A Tale of Two Halves

Wesley Hitt

LSU was a different team in the second half of the season.

There's been a lot of words spilled so far on the basic theme of "the offense sucks and the defense is awesome." In fact, TSK has an article up on that very subject right now. It's pretty cool, you should go read it.

It's easy to see it that when we look at the season ending numbers. There's also the constant criticism that Miles can't, or won't, change on offense and we keep doing the same thing over and over again. However, this team changed radically over the course of the year. There was a major philosophic shift, it just didn't really work.

Let's break the season into two halves. First, let's only look at games against BCS conference teams or else, clearly, LSU was much better in the first half as the team beat up on the likes of North Texas. But we can divide the first half of the SEC schedule ending with Texas A&M and including Washington from the second half starting with Alabama and including the bowl loss to Clemson.

Well, let's just look at how the offense changed:

Rush Yards

Pass Yards

Plays

Total Yards

Yards/Play

Totals

173.7

200.5

67.9

374.2

5.51

BCS Totals

153.4

195.5

68.8

348.9

5.07

1st Half

188.6

153.4

68.8

342.0

4.97

2nd Half

118.2

237.6

68.8

355.8

5.17

Remember, the first half also includes a dismal performance in Gainesville in which LSU rushed for a whopping 42 yards. Even with that dragging down the numbers, LSU rushed for an average of 188.6 yards per game over the first half of the season. In the second half, LSU rushed for a full 70 yards less per game. I know it's been popular wisdom to say that LSU capably replaced Alfred Blue with Jeremy Hill, but the rushing offense declined precipitously in the second half.

The passing game picked up the slack. Early in the year, Zach Mettenberger generally looked lost in the pocket, and he never cracked 200 yards passing against a BCS conference team in the first half. In the second half, he'd clear that bar against every opponent except Clemson, and he was usually knocking on the door of 300.

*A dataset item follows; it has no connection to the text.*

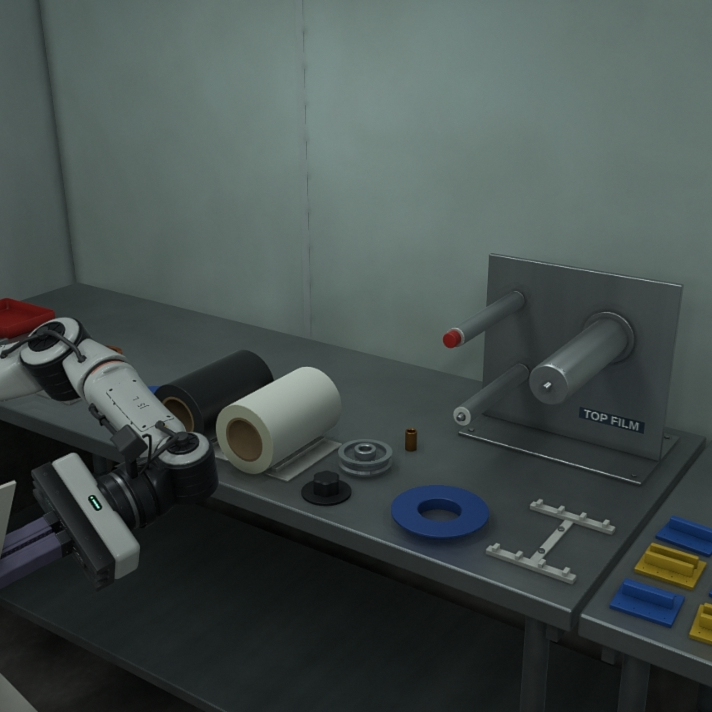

This is where we run into the problem of cause and effect. The offense gained about the same number of yards, but the distribution was wildly different. So did Miles abandon the running game or did he see his passing game start to work only to be betrayed by the team's usual strength? The criticism of Miles has long been that he will not change, but the offense did change right before our eyes. We went from a successful power running team to a team that relied on the pass. 118 yards rushing a game would rank 107th in the nation. That won't get it done. LSU couldn't effectively run the ball in the second half, which is a huge concern going forward, particularly since it seemed the passing game actually started to work.

The defense is even more concerning. While the offense just changed the shape of its production, the defense saw its production change completely:

Rush Yards

Pass Yards

Plays

Total Yards

Yards/Play

Totals

101.6

206.0

69.0

307.6

4.46

BCS Totals

101.8

225.8

70.6

327.6

4.64

1st Half

91.2

153.6

67.2

244.8

3.64

2nd Half

112.4

298.0

74.0

410.4

5.55

Anything jump out at you? Because it sure jumps out at me.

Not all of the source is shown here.